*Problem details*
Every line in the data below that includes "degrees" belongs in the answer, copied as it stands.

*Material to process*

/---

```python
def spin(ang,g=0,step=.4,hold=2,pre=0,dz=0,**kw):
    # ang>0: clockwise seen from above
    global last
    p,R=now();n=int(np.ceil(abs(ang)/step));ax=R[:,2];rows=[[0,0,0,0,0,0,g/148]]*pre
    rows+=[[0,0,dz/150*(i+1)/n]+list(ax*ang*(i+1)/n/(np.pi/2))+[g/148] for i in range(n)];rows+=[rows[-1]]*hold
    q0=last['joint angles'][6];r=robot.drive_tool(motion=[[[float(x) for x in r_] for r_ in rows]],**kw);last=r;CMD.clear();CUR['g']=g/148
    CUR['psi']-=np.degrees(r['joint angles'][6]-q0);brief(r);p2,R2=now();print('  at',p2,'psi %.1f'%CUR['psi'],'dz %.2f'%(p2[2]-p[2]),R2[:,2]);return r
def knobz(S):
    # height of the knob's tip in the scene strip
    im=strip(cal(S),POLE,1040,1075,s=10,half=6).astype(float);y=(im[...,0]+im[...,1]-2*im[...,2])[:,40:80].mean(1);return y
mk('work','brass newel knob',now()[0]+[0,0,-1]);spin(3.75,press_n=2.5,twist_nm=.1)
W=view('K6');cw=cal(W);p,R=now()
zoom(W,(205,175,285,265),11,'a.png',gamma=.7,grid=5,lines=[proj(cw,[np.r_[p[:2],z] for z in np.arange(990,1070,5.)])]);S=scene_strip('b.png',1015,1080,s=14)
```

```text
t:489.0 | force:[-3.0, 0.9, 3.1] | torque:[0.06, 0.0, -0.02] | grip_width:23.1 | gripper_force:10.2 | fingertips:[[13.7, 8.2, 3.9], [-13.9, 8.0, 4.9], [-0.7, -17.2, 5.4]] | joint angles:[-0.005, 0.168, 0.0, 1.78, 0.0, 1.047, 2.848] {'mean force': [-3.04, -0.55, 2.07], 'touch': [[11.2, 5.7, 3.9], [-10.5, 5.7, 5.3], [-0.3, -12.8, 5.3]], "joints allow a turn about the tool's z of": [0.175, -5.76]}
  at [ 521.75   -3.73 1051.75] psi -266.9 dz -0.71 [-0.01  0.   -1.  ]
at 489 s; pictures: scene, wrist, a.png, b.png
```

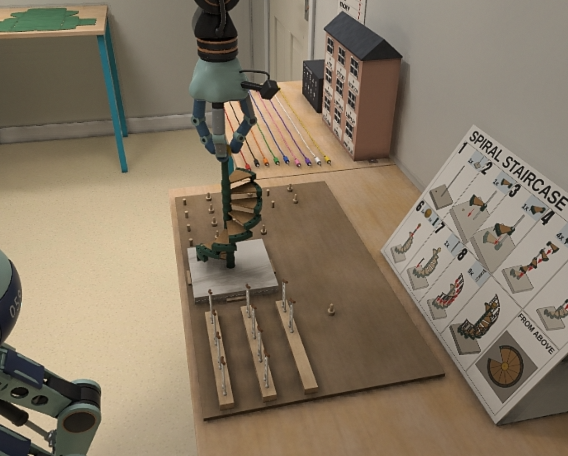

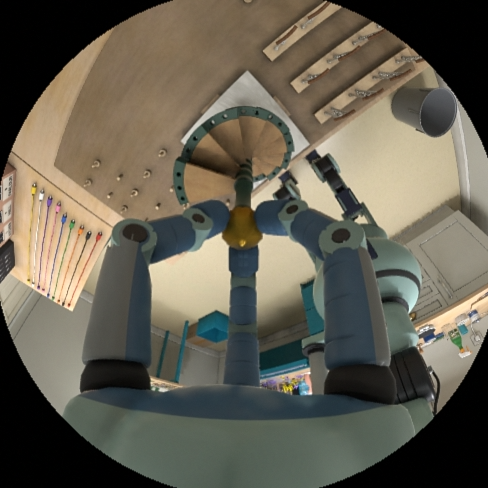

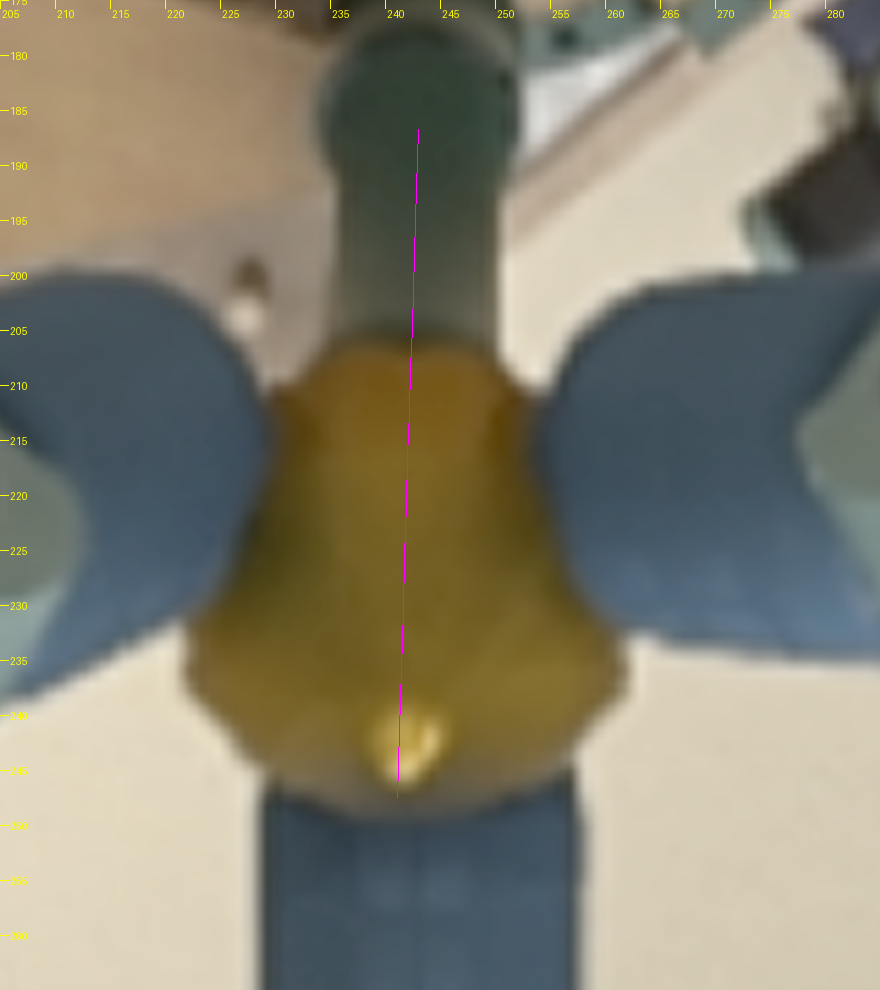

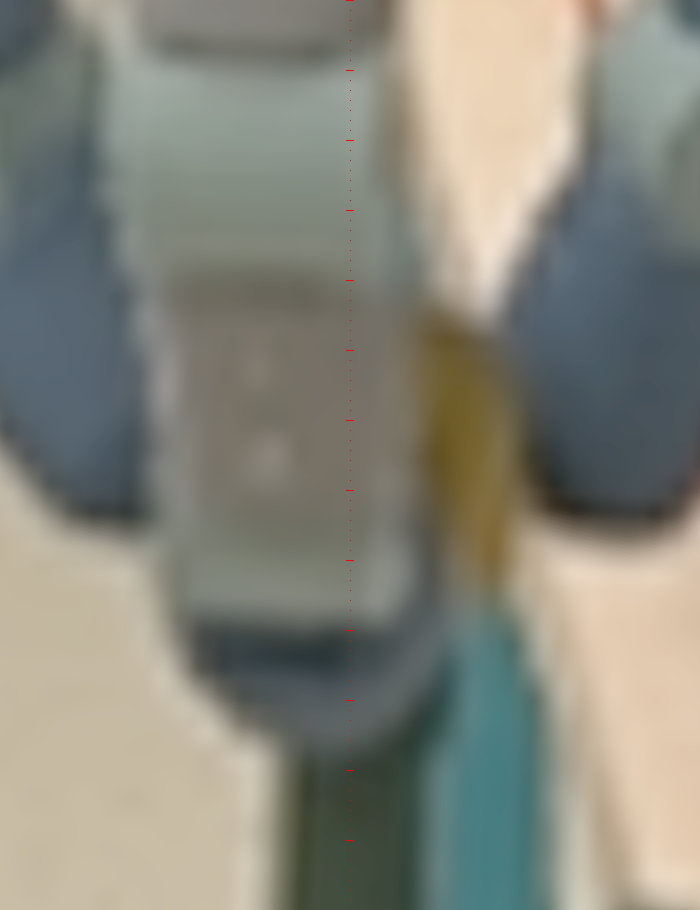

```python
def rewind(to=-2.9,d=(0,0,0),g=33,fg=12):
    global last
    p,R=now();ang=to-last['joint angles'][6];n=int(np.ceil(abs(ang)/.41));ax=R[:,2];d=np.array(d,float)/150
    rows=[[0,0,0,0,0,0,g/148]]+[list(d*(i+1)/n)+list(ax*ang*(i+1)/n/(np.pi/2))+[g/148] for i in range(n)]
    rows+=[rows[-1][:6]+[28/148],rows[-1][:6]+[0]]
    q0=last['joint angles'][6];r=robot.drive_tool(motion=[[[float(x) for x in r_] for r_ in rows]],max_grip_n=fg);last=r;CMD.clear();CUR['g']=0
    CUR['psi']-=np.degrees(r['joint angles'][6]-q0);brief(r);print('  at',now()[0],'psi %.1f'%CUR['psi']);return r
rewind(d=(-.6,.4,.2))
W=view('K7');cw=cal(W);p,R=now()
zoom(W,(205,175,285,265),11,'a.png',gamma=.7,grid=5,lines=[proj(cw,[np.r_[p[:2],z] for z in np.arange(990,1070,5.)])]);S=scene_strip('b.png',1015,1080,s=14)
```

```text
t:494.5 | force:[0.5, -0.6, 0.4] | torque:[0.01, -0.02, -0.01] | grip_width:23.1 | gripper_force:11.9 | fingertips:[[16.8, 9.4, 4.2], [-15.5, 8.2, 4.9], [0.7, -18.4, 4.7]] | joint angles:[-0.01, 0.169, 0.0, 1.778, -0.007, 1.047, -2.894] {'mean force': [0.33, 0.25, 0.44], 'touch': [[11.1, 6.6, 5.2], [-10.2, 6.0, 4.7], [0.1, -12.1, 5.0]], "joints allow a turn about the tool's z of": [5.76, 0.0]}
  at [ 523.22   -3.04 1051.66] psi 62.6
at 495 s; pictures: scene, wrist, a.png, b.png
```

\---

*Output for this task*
    CUR['psi']-=np.degrees(r['joint angles'][6]-q0);brief(r);p2,R2=now();print('  at',p2,'psi %.1f'%CUR['psi'],'dz %.2f'%(p2[2]-p[2]),R2[:,2]);return r
    CUR['psi']-=np.degrees(r['joint angles'][6]-q0);brief(r);print('  at',now()[0],'psi %.1f'%CUR['psi']);return r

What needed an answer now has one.